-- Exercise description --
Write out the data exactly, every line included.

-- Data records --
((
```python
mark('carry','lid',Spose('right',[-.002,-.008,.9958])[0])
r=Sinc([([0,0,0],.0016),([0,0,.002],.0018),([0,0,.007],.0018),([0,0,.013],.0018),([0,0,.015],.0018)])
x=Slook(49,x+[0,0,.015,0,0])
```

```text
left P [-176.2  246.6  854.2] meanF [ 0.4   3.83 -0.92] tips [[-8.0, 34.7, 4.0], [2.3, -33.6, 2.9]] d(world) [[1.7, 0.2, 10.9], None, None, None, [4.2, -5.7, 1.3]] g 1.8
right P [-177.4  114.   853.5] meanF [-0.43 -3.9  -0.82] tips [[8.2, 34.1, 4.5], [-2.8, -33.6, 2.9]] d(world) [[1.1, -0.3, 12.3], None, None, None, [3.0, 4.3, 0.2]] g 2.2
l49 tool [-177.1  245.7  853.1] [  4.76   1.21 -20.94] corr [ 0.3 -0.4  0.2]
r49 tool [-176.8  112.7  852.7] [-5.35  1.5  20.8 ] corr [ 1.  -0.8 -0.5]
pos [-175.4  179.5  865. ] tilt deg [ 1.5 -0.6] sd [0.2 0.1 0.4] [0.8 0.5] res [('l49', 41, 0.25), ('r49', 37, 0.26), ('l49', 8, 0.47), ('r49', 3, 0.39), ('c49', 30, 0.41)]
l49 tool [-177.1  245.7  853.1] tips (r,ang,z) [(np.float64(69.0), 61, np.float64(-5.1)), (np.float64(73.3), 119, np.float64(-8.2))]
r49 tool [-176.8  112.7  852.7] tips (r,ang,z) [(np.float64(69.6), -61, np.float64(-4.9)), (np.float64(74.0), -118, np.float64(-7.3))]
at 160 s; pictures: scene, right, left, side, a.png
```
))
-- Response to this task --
```python
mark('carry','lid',Spose('right',[-.002,-.008,.9958])[0])
r=Sinc([([0,0,0],.0016),([0,0,.002],.0018),([0,0,.007],.0018),([0,0,.013],.0018),([0,0,.015],.0018)])
x=Slook(49,x+[0,0,.015,0,0])
```

```text
left P [-176.2  246.6  854.2] meanF [ 0.4   3.83 -0.92] tips [[-8.0, 34.7, 4.0], [2.3, -33.6, 2.9]] d(world) [[1.7, 0.2, 10.9], None, None, None, [4.2, -5.7, 1.3]] g 1.8
right P [-177.4  114.   853.5] meanF [-0.43 -3.9  -0.82] tips [[8.2, 34.1, 4.5], [-2.8, -33.6, 2.9]] d(world) [[1.1, -0.3, 12.3], None, None, None, [3.0, 4.3, 0.2]] g 2.2
l49 tool [-177.1  245.7  853.1] [  4.76   1.21 -20.94] corr [ 0.3 -0.4  0.2]
r49 tool [-176.8  112.7  852.7] [-5.35  1.5  20.8 ] corr [ 1.  -0.8 -0.5]
pos [-175.4  179.5  865. ] tilt deg [ 1.5 -0.6] sd [0.2 0.1 0.4] [0.8 0.5] res [('l49', 41, 0.25), ('r49', 37, 0.26), ('l49', 8, 0.47), ('r49', 3, 0.39), ('c49', 30, 0.41)]
l49 tool [-177.1  245.7  853.1] tips (r,ang,z) [(np.float64(69.0), 61, np.float64(-5.1)), (np.float64(73.3), 119, np.float64(-8.2))]
r49 tool [-176.8  112.7  852.7] tips (r,ang,z) [(np.float64(69.6), -61, np.float64(-4.9)), (np.float64(74.0), -118, np.float64(-7.3))]
at 160 s; pictures: scene, right, left, side, a.png
```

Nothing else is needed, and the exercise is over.